Là comme ailleurs, l’art et la vie auront été indissociables ; et dans un dernier souffle, à son frère François, Jean l’âme pure dira simplement : «Tu sais, ce n’est pas si difficile de mourir»…
Éros pictor

Lorsque Josef Czapski m’a dit un jour qu’il «bandait» pour la couleur, avec un de ces élans juvéniles, et comme un joyeux défi, qui semblaient soulever tout à coup sa vieille carcasse de géant octogénaire repliée comme celle d’un grand oiseau en cage, dans la mansarde à plafond bas de l’Institut polonais, à Maisons-Laffitte, je l’ai pris comme un saillie, c’est le cas de dire, sachant d’ailleurs d’expérience ce que le rapport physique avec la peinture peut avoir effectivement de sensuel et d’excitant, notamment lorsqu’une forme émerge du chaos des couleurs, avec quelque chose d’indéniablement dionysiaque; et pourtant je sentais que ce que venait de lancer le cher homme n’avait rien d’ «érotique» au sens courant. Du reste, l’ayant interrogé une autre fois sur le fait qu’il n’y eût, dans sa peinture, aucune sorte de personnage, féminin ou masculin, qu’on pût dire simplement une belle femme ou un joli garçon, il m’avait répondu assez vivement, comme si je lui en avais fait le reproche, alors qu’il n’en était rien, que les clichés de la beauté ne l’avaient jamais intéressé, voilà tout !

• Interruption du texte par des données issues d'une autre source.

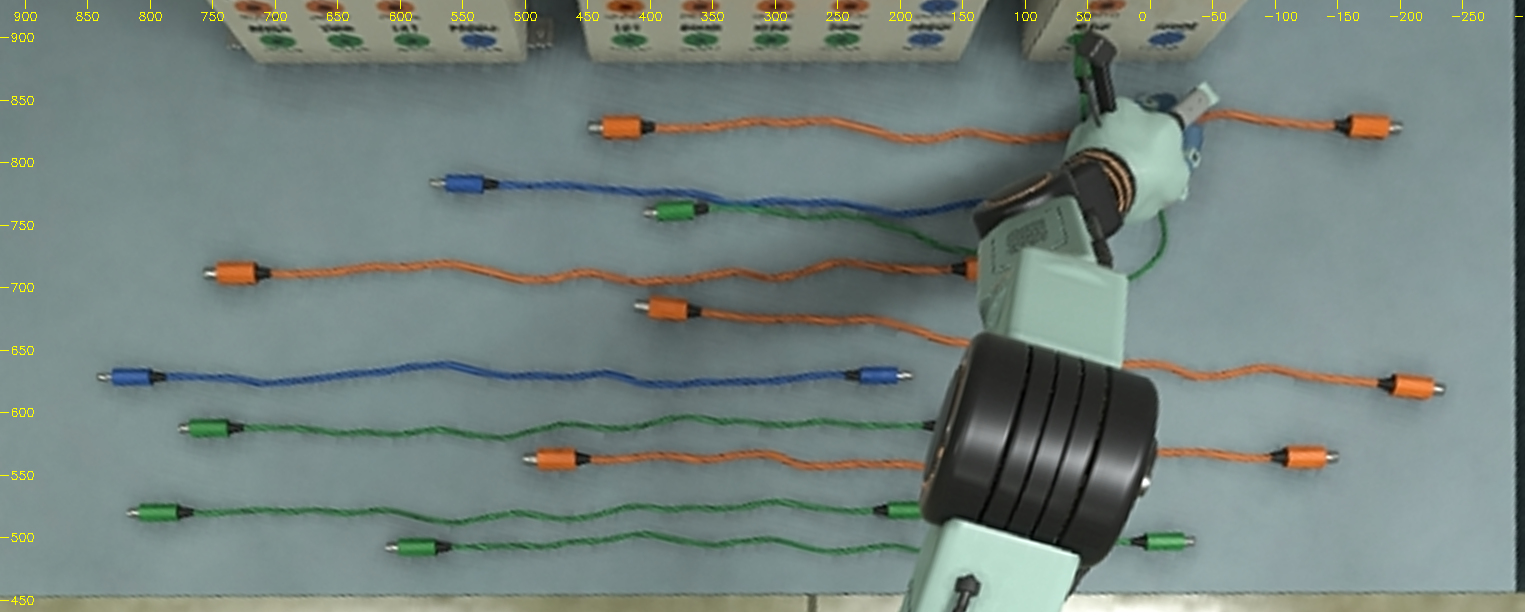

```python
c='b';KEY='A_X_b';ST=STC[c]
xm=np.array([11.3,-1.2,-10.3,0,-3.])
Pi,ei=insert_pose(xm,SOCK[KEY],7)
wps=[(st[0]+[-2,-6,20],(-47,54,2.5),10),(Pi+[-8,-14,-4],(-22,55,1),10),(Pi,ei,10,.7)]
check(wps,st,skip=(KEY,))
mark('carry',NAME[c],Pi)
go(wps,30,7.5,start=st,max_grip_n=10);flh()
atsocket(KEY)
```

En l’occurrence, cependant, c’est bien lui qui usait d’un terme relevant de l’érotique, ou plus précisément du langage «technique» en matière sexuelle, qu’on n’imagine pas dans la conversation courante entre personnes bien élevées, et qui disait bien ce que cela disait, comme lorsqu’un Philippe Sollers, de la peinture d’un Francis Bacon, dit qu’elle va «direct au système nerveux».

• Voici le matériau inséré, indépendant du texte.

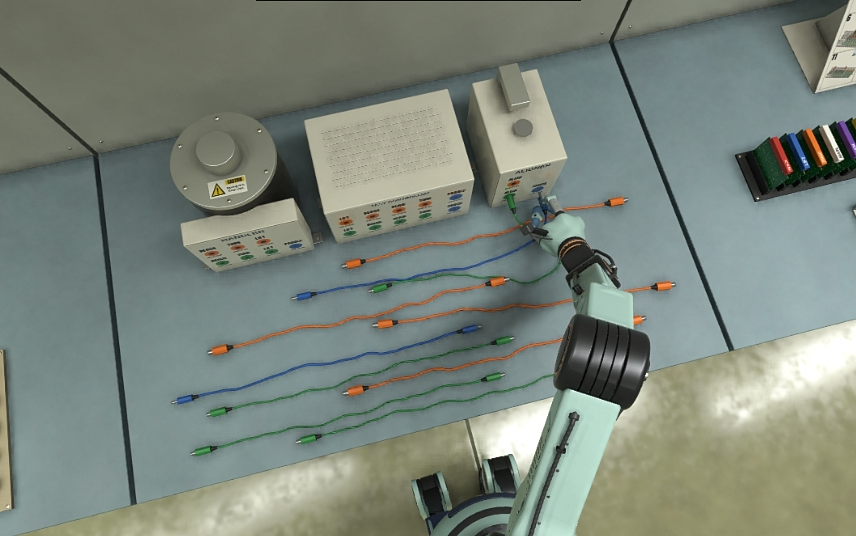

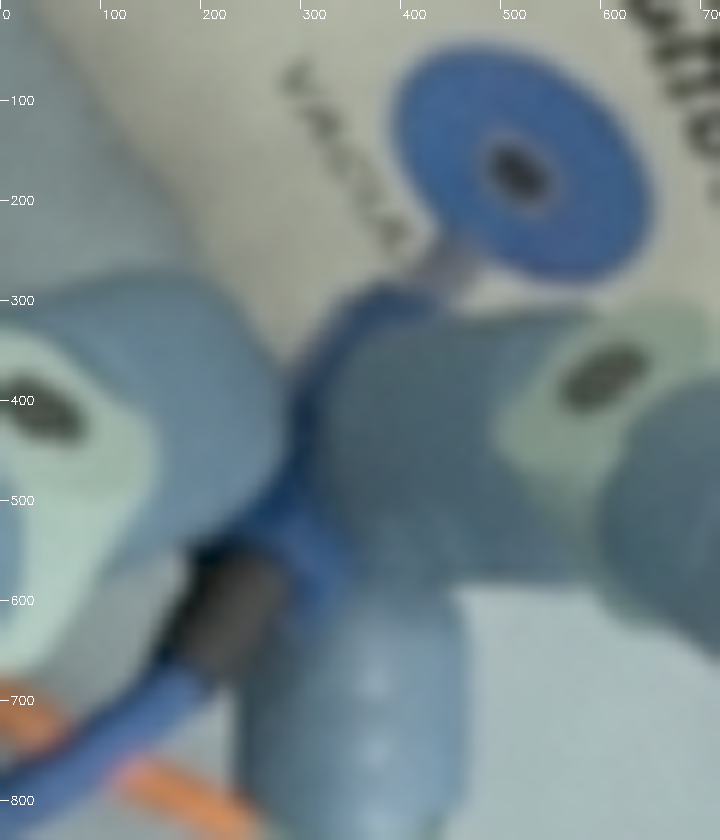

Au demeurant, on ne se figure guère Joseph Czapski, assis devant son chevalet, pas plus que Monsieur Bonnard debout devant sa toile, tous deux cravatés et sans rien de bohème, «bander» pour la couleur, même si celle-ci est chez eux un élément important, sinon violent comme chez Bacon, du plaisir de peindre
Peindre est, sans doute, un plaisir physique plus intense que celui de l’écriture, mais ce n’est pas tant une affaire d’érection de type sexuel qu’il s’agit, que d’effusion dans le tourbillon des odeurs et des couleurs, de quoi surgit la forme: c’est un plaisir du corps en alerte, à l’évidence, moins «chaste» que la tenue d’un stylo ou le pianotement de deux mains sur un clavier, mais la peinture de Czapski n’en est pas pour autant «érotique», sans qu’il y ait chez lui trace de «sublimation» non plus.
Nietzsche a montré mieux que personne, je crois, l’oscillation entre dionysiaque et apollinien, qui ne se réduit pas au dualisme entre physique et spirituel, loin de là, et moins encore à l’antinomie, ressassée par les esprits binaires, entre sensualité et puritanisme.

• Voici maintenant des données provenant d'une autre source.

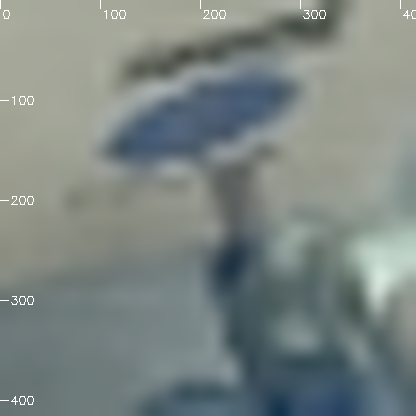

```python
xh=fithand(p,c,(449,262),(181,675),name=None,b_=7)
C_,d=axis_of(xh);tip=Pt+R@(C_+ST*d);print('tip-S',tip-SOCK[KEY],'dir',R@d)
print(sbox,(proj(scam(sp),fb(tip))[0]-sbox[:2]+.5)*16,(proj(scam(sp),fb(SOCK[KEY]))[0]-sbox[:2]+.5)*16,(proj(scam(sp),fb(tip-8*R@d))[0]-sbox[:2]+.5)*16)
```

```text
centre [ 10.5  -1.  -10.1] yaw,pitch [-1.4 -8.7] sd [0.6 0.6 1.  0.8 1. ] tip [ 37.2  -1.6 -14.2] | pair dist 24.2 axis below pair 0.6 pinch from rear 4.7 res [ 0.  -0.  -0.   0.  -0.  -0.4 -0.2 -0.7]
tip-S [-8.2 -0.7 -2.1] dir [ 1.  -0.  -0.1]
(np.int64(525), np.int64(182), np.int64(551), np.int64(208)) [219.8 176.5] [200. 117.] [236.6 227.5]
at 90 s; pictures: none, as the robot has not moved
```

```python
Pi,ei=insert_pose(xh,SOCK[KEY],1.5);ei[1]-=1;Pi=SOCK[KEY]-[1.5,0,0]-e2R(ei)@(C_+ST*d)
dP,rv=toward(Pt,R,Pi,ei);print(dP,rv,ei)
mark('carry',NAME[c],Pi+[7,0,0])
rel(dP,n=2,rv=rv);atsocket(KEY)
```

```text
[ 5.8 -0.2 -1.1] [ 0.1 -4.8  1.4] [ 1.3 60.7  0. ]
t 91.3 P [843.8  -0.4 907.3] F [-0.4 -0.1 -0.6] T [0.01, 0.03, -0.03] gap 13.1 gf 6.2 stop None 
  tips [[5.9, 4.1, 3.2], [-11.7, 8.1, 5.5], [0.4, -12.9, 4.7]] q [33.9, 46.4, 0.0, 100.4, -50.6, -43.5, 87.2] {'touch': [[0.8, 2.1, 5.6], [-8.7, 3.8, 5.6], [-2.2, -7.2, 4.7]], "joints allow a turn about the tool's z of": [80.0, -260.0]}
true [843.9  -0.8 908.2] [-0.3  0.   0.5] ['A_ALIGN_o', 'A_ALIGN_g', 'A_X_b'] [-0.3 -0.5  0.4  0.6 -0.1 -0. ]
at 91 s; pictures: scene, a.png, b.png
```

Czapski est-il un peintre «sensualiste» au motif qu’il dit «bander» pour la couleur ? Évidemment pas, pas plus qu’il n’est «puritain» par son refus de célébrer la beauté des corps ou des visages.
La façon contemporaine de tout ramener à des critères relevant peu ou prou de l’esthétique publicitaire, dont l’empire est celui de la séduction, pour ne pas dire du sex appeal, ne cesse évidemment de troubler les jugements, notamment en matière de représentation artistique en conflit avec la morale courante de l’époque, où l’extension exponentielle du glamour, et bientôt de la pornographie soft, puis de la pornographie hard devenue ressource commerciale à dimension industrielle, aboutit logiquement au retour des censures et de ce qu’on taxe plus ou moins de «puritanisme».
Si l’Éros, au sens déjà double, mais non point trouble, où l’entendaient les Grecs, qui englobe l’amour créateur et l’ardeur vitale, est bel et bien présent dans les couleurs et les représentations de la nature ou des objets, des visages et des personnages de la comédie humaine investis par la peinture de Czapski, l’érotisme au sens seulement sensuel ou sexuel en est absolument absent, de même que les sous-produits «psychologiques» de la gaîté ou de la tristesse, du pessimisme ou de l’optimisme. Prétendre que telle époque de son œuvre est plus «riante» que telle autre me semble aussi hors de propos que de lui reprocher de ne pas mieux «positiver» dans son approche de ses semblables, et de ne pas célébrer la nature avec plus d’allant décoratif.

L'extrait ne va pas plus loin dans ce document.